I was trying to solve a differential equation with the Laplace transform.
The following equation: xy''+(2x+3)y'+(x+3)y=3e^-x, y(0)=0.
L[xy'']= -d/dp(p^2Y-py(0)) L[3e^-x]=3/s+1 This is what I have solved.
The issue I am having is finding L[(2x+3)y'] and L[(x+3)y]

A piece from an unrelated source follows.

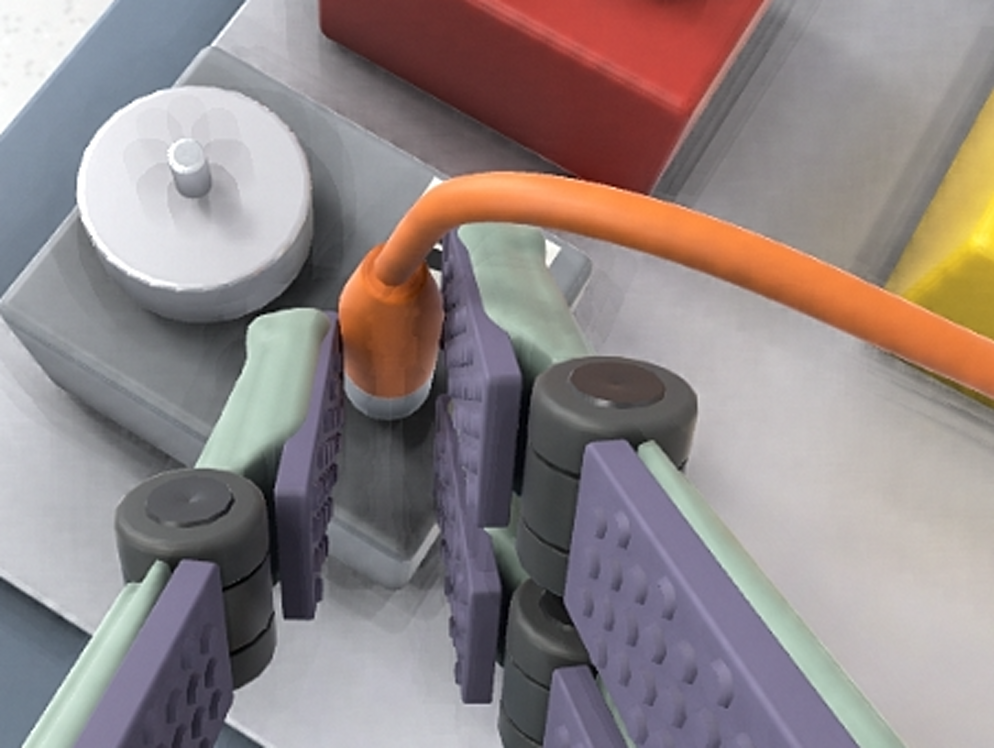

For this question, you will need the following properties:
Using these, and a basic transformations you can get:
$L[xy''] = (-1)^1 L'[y''] = \frac{-d}{dp}(p^2L[y]) = (-1)(2pY + p^2Y')$
$L[xy'] = -(Y+pY')$
$L[xy] = -Y'$
$L[y'] = pL[y] = pY$
$L[e^{-ax}] = \frac{1}{p+a}$
Breaking up the equation as $xy'' + 2xy' + 3y' - xy + 3y = 3e^{-x}$, we get the following equation after taking Laplace transformation on both sides:
$Y'(-p^2-2p-1) +(p+1)Y = 3/(p+1)$
This is a typical example of how Laplace transformation helps in reducing a second order ODE to first order. Solve it with the integrating factor $e^{\mathop{\int {\frac{-1}{p+1} dp}}} $ to get
$Y = L[y] = \frac{6}{(p+1)^2}$ $\implies y = L^{-1}[\frac{6}{(p+1)^2}]$
Now you need the shift rule for inverse Laplace transform:
$L^{-1}[F(p+a)] = e^{-ax}L^{-1}[F(p)]$, and
$L^{-1}[\frac{1}{p^{n+1}}] = \frac{x^{n}}{n!}$
$\implies y = e^{-x}L^{-1}[\frac{6}{(p)^2}] = xe^{-x}$
Do tell if I have made any calc errors.